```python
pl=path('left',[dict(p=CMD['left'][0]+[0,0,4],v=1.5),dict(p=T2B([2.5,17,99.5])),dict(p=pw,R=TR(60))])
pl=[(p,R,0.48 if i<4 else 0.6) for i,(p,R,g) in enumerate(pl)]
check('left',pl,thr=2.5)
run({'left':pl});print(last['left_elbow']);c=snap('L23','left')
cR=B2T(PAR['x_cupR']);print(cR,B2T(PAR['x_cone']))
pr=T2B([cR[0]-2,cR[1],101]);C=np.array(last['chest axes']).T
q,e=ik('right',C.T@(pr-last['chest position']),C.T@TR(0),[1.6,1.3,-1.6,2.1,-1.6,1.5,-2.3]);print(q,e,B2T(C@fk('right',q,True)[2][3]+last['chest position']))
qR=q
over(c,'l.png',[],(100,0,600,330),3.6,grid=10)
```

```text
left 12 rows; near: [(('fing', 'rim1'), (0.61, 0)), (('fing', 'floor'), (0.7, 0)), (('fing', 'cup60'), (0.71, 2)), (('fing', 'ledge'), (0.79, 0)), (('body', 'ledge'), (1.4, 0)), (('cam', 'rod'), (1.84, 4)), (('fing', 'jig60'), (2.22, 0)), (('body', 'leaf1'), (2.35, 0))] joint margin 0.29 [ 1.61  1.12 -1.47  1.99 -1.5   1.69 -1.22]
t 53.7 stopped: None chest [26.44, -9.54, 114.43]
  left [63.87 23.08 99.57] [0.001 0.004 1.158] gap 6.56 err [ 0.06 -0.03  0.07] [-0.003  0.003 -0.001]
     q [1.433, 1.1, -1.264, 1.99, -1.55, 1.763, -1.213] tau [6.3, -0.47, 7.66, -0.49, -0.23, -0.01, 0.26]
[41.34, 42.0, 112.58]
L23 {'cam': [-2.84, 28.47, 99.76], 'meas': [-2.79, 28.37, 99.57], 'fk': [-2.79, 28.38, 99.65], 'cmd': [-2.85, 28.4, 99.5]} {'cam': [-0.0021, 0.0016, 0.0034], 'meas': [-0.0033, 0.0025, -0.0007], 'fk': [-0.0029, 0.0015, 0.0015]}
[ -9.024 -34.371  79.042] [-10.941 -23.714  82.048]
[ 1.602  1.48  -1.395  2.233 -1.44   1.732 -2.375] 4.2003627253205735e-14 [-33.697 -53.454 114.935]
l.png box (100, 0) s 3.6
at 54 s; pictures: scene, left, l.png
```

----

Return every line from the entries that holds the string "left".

pl=path('left',[dict(p=CMD['left'][0]+[0,0,4],v=1.5),dict(p=T2B([2.5,17,99.5])),dict(p=pw,R=TR(60))])
check('left',pl,thr=2.5)
run({'left':pl});print(last['left_elbow']);c=snap('L23','left')
left 12 rows; near: [(('fing', 'rim1'), (0.61, 0)), (('fing', 'floor'), (0.7, 0)), (('fing', 'cup60'), (0.71, 2)), (('fing', 'ledge'), (0.79, 0)), (('body', 'ledge'), (1.4, 0)), (('cam', 'rod'), (1.84, 4)), (('fing', 'jig60'), (2.22, 0)), (('body', 'leaf1'), (2.35, 0))] joint margin 0.29 [ 1.61  1.12 -1.47  1.99 -1.5   1.69 -1.22]
  left [63.87 23.08 99.57] [0.001 0.004 1.158] gap 6.56 err [ 0.06 -0.03  0.07] [-0.003  0.003 -0.001]
at 54 s; pictures: scene, left, l.png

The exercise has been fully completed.